Прохаживаясь по кабинету, генерал поглядывал на Таганова, словно раздумывая, сказать ли то, что пришло сейчас ему в голову.
— Идет война, когда оценки всего происходящего смещаются в сторону ужесточения. И это правильно. На нас навалился смертельный враг, и мы не вправе благодушествовать. Да, мы осуждаем тех, кто попал в плен. Малодушию на войне места быть не должно! Это равносильно предательству. А у тех, кто попал в плен, думаю, есть или было три пути. Первый — открытый вызов врагу, неповиновение. С такими фашисты не церемонятся, их расстреливают.

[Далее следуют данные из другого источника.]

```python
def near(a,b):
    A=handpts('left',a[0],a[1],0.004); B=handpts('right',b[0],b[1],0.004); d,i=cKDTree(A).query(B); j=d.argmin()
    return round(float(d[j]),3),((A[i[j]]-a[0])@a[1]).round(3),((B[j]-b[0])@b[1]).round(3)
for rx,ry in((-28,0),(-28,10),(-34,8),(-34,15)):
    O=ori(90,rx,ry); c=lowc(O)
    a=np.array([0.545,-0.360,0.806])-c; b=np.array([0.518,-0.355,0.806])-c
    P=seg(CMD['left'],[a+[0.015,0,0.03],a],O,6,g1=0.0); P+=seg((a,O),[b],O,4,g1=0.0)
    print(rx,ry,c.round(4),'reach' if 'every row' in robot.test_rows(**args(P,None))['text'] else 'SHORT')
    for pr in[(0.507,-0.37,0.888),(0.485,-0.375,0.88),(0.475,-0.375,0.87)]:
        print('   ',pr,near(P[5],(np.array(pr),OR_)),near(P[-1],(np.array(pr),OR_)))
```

Не каждый способен на столь геройский шаг. Второй путь — предательство, сотрудничество с врагом, когда предают свои убеждения, совесть, Родину. И, наконец, третий путь — выиграть время, пойти якобы на компромисс с врагом, чтобы усыпить его бдительность... Ясно, что многие военнопленные вступили в легион с целью выжить, но они ждут удобного момента, чтобы сбросить с себя ненавистную форму, перейти на сторону Красной Армии. Таких много. В отдельных батальонах патриоты создают подпольные комитеты, подготавливают организованный побег.